Price controls will strangle economy

 

Giving the lie to its own motto, ‘maximum government-minimum government,’ the Narendra Modi regime seems to be adopting another retrograde practice of the Nehruvian system—price control. This time the targets are the Rs 5,000-crore cotton seed business and coronary or cardiac stents in the healthcare sector.

Mahyco-Monsanto Biotech (India) Private Limited (MMBL)—a 50:50 joint venture of US biotech giant Monsanto—produces genetically modified BT cotton seeds. In the healthcare sector, the government intends to cap the maximum retail price (MRP) of bare metal stents at around Rs 20,000 and of drug-eluting stents at Rs 28,000.

The rhetoric and the phraseology is the same though—“exploitation of our farmers,” monopoly situation, profiteering by big companies at the expense of agriculturists and patients, and so on.

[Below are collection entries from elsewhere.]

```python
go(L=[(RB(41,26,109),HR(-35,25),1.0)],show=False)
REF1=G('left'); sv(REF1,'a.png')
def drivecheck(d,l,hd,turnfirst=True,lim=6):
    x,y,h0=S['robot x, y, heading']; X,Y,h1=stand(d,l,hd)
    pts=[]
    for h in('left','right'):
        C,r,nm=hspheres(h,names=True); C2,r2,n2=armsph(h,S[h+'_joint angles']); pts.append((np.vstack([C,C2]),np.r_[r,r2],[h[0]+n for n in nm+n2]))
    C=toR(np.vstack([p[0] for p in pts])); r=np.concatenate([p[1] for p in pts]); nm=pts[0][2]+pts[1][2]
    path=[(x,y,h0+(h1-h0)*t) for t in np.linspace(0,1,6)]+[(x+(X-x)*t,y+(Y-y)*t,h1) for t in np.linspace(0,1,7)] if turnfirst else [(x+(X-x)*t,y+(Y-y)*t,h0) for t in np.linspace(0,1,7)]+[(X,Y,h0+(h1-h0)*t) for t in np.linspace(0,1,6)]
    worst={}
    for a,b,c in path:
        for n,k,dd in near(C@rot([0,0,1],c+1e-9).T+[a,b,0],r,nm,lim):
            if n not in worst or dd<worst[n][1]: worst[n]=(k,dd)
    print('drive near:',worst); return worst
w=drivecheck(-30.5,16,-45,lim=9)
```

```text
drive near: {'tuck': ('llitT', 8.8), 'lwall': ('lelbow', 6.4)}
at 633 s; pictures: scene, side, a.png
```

Indulging in dangerous populism, Agriculture Minister Radha Mohan Singh told Hindustan Times (December 26, 2015: “Cotton farmers are going through distress. Just look at cotton seed prices. Why should they vary so widely from state to state? This is exploitation of our farmers.”

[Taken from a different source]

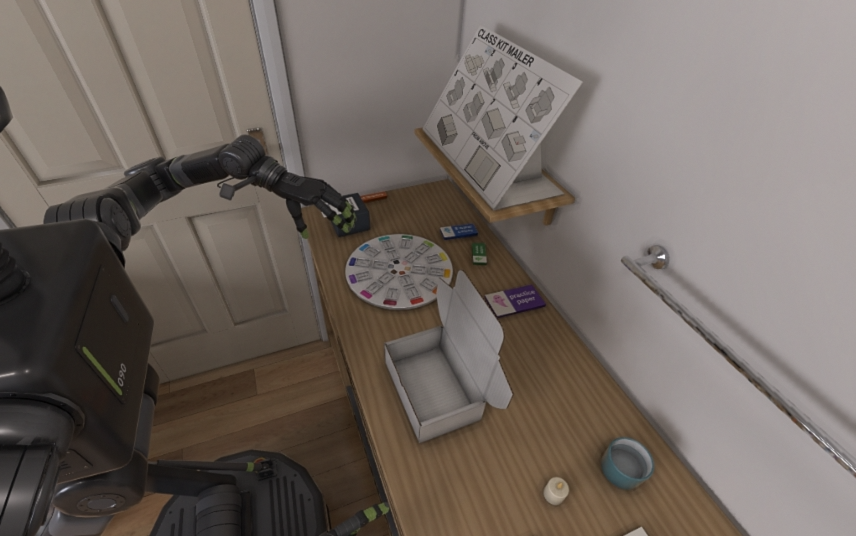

He has made a dubious debut, with his Ministry ordering a price cap on cotton seeds from March. Other government organs are working to place price controls on coronary or cardiac stents. The proposal reportedly enjoys strong support from the Ministries of Health and Commerce and the Department of Pharmaceuticals. Evidently, a large section of the Modi government believes that price controls are good—a most dangerous socialist idea. An idea that has failed spectacularly in India and elsewhere; whose failure is well-known to all save intellectuals, and which has been thoroughly documented.

At least, Arvind Panagariya, Vice-Chairman, National Institution for Transforming India (NITI) Aayog, knows about the perversity of price controls. Delivering the Sixth R.K. Talwar Memorial Lecture on July 17, 2015, on ‘Growth, Poverty and Economic Transformation of India,’ Panagariya said, “Strict investment licensing, reinforced by protection against imports, promised guaranteed monopoly profits, which were anathema under the prevailing socialist norms. Therefore, the government came to fix the prices of many of the products such as cement, steel, scooters and automobiles at levels that would rule out obscene profits. Price controls in turn produced shortages and had to be complemented by controls on distribution through permits. So, queues and corruption emerged as natural responses. If you wanted an automobile, you had the option to either wait in a years-long queue or pay a bribe to jump the queue. And even then you received a vehicle of quality that no customer today would buy.”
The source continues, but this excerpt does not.